BOX to Target Large-Lot Trades

The Boston Options Exchange, as part of a push by options exchanges to cater to the needs of large lot traders, is adding block trading to its mix. The move comes as institutions bypass the exchanges and conduct more of their business in the over-the-counter market.

By the end of the year or early next year, BOX will add to its services four new capabilities intended to appeal to institutional traders.

The additions will bring the exchange up to the level of its competitors, all of which offer large lot trading services. “We don’t compete in 30 to 35 percent of the marketplace,” BOX vice chairman Will Easley told Traders Magazine. “This will plug the holes in our product offering.”

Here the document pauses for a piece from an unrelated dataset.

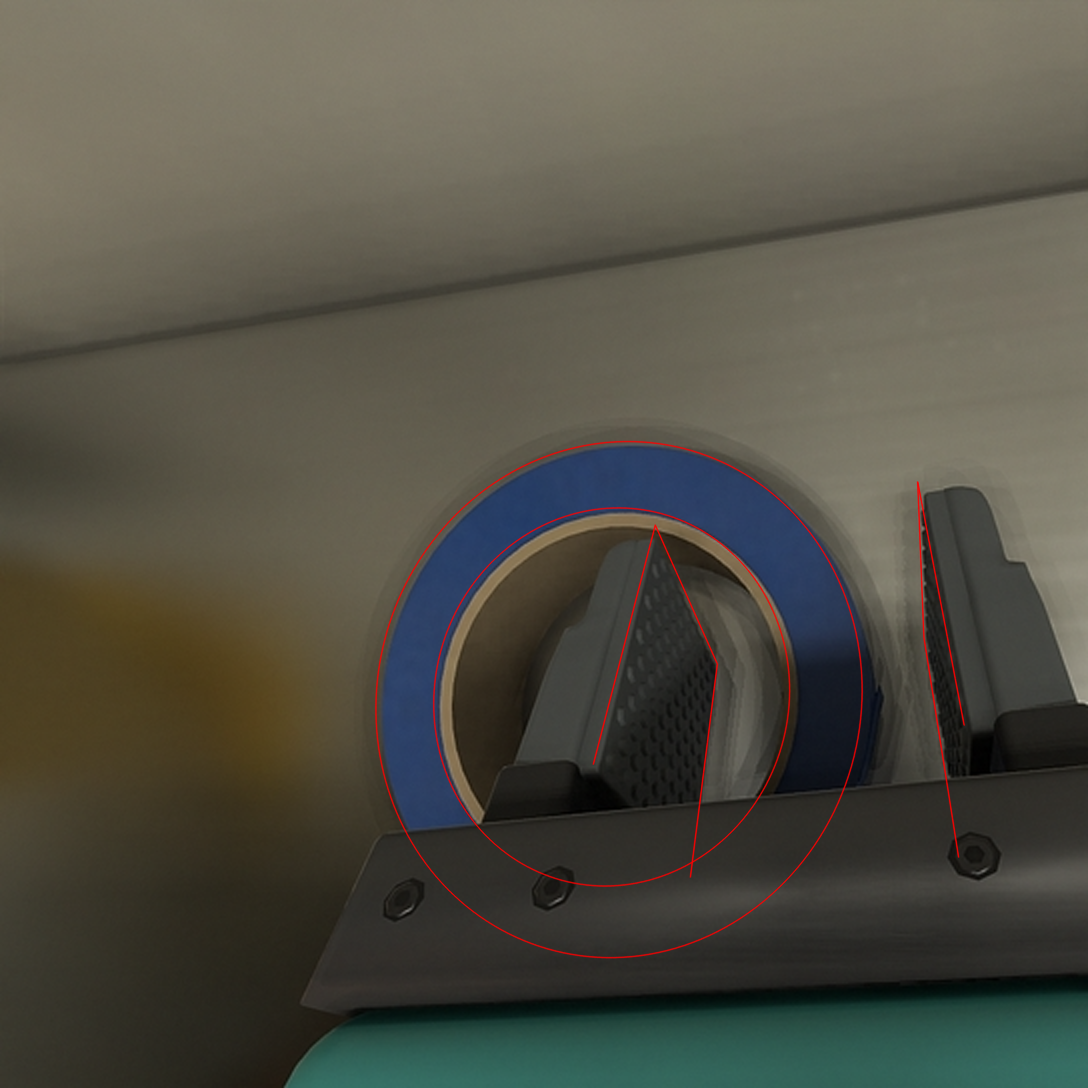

Specifically, BOX is making rule changes and beefing up its technology to accommodate brokers doing solicitation, facilitation, generic “block trading” and complex order types. Institutional-size orders are often described as those involving 500 or more contracts.

Solicitation involves a broker with an institutional order calling around to find the other side; he acts as an agent for both sides. A facilitation occurs when the broker takes the other side of a trade himself; he acts as a dealer in that instance. Both solicitation and facilitation trades are done upstairs and then brought to an exchange for a print.

Generic block trading involves seeking liquidity on exchanges. Complex order types involve multi-leg options trades or a trade combining an option and the underlying stock.

The move by BOX to accommodate large and complex orders is not unusual, sources say. Institutional volume is driving the options business, so exchanges need to adapt. “The exchanges are accommodating us in the mechanisms they make available for us to print the trades,” Joseph Corona of BNY ConvergEx’s Liquidpoint said at last month’s Options Industry Conference in Weston, Fla. “They are innovating like crazy. The new order types being listed right now to capture crossing business are coming fast and furious. Rule filings are coming 10, 20 a day. A lot of these have to do with order types to facilitate the crossing process.”

Other brokers say the exchanges aren’t doing enough. A common criticism is that exchanges are not serving the needs of large traders who are forced to conduct their business over the counter.

“The industry as a whole is doing nothing to keep these guys here,” Dave Mortimer, an executive with Pipeline Trading, said at the conference. “They trade OTC anytime. I talk to them every day to try to bring them back from the OTC market.”

Cantor Fitzgerald trader Mike Khouw agreed. “As far as single-stock options are concerned, we think of the customers as being fairly captive,” he told the OIC crowd. “They certainly are not. If they don’t like the way the marketplace functions, they will trade OTC. And they do. In substantial size.”

BOX is one of the smallest of the seven options exchanges. On a recent day in May, its market share was about 3.5 percent, similar to that of NYSE Amex options and Nasdaq Options Market. That’s down from March, when BOX did 5.6 percent of total exchange volume.